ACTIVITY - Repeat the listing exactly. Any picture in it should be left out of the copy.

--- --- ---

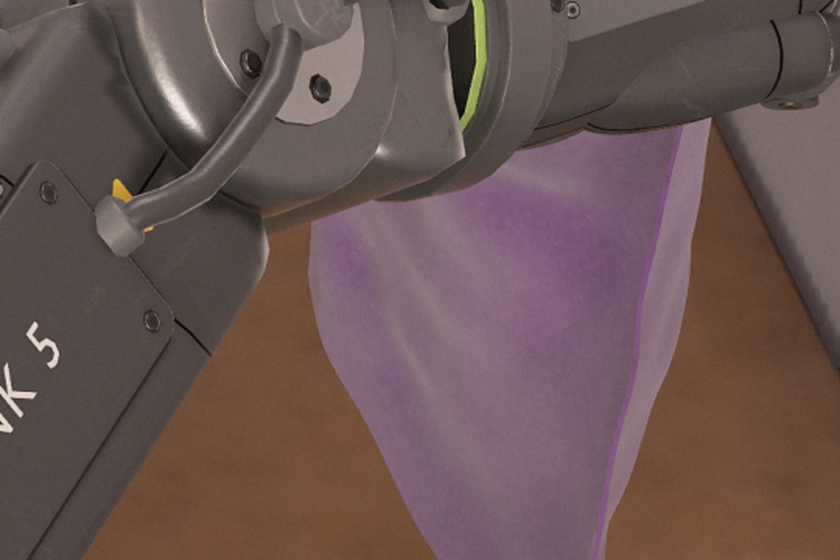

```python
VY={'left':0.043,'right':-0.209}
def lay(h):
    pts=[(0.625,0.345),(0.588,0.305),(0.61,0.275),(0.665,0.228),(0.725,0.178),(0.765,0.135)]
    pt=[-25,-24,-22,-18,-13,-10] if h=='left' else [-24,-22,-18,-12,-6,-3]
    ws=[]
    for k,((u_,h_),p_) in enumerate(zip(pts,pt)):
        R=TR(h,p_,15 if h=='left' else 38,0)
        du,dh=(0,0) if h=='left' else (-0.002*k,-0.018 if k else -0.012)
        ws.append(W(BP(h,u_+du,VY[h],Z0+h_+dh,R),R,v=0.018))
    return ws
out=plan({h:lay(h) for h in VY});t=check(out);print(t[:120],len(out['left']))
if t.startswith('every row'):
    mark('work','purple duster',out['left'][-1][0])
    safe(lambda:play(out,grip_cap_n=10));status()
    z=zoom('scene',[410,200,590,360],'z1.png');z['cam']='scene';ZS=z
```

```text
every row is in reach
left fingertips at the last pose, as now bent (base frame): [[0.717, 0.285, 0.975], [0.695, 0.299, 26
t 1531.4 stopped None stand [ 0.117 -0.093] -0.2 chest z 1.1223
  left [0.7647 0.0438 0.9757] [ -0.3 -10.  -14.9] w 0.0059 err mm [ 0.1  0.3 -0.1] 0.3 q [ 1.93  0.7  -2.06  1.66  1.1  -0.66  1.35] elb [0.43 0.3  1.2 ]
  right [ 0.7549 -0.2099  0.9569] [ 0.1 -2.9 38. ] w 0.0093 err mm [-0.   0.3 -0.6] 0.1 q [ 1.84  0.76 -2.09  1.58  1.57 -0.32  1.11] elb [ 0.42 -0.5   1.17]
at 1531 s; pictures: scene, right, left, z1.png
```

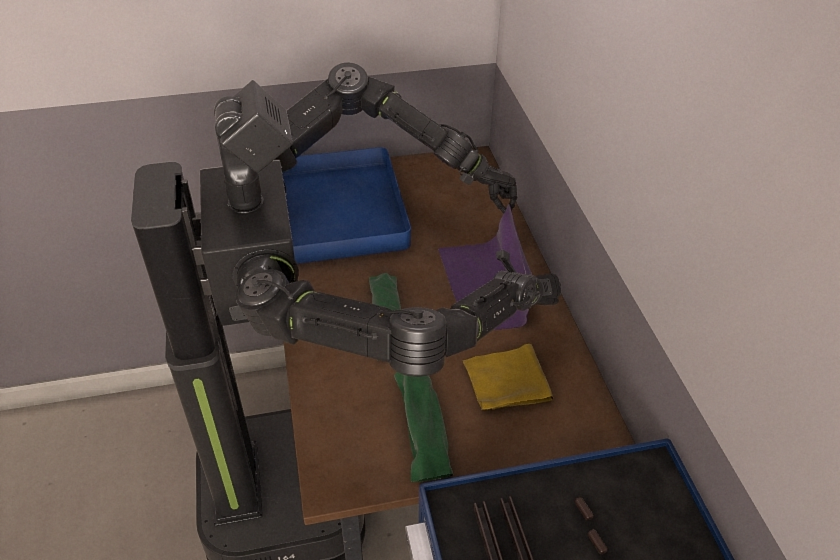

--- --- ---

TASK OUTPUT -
```python
VY={'left':0.043,'right':-0.209}
def lay(h):
    pts=[(0.625,0.345),(0.588,0.305),(0.61,0.275),(0.665,0.228),(0.725,0.178),(0.765,0.135)]
    pt=[-25,-24,-22,-18,-13,-10] if h=='left' else [-24,-22,-18,-12,-6,-3]
    ws=[]
    for k,((u_,h_),p_) in enumerate(zip(pts,pt)):
        R=TR(h,p_,15 if h=='left' else 38,0)
        du,dh=(0,0) if h=='left' else (-0.002*k,-0.018 if k else -0.012)
        ws.append(W(BP(h,u_+du,VY[h],Z0+h_+dh,R),R,v=0.018))
    return ws
out=plan({h:lay(h) for h in VY});t=check(out);print(t[:120],len(out['left']))
if t.startswith('every row'):
    mark('work','purple duster',out['left'][-1][0])
    safe(lambda:play(out,grip_cap_n=10));status()
    z=zoom('scene',[410,200,590,360],'z1.png');z['cam']='scene';ZS=z
```

```text
every row is in reach
left fingertips at the last pose, as now bent (base frame): [[0.717, 0.285, 0.975], [0.695, 0.299, 26
t 1531.4 stopped None stand [ 0.117 -0.093] -0.2 chest z 1.1223
  left [0.7647 0.0438 0.9757] [ -0.3 -10.  -14.9] w 0.0059 err mm [ 0.1  0.3 -0.1] 0.3 q [ 1.93  0.7  -2.06  1.66  1.1  -0.66  1.35] elb [0.43 0.3  1.2 ]
  right [ 0.7549 -0.2099  0.9569] [ 0.1 -2.9 38. ] w 0.0093 err mm [-0.   0.3 -0.6] 0.1 q [ 1.84  0.76 -2.09  1.58  1.57 -0.32  1.11] elb [ 0.42 -0.5   1.17]
at 1531 s; pictures: scene, right, left, z1.png
```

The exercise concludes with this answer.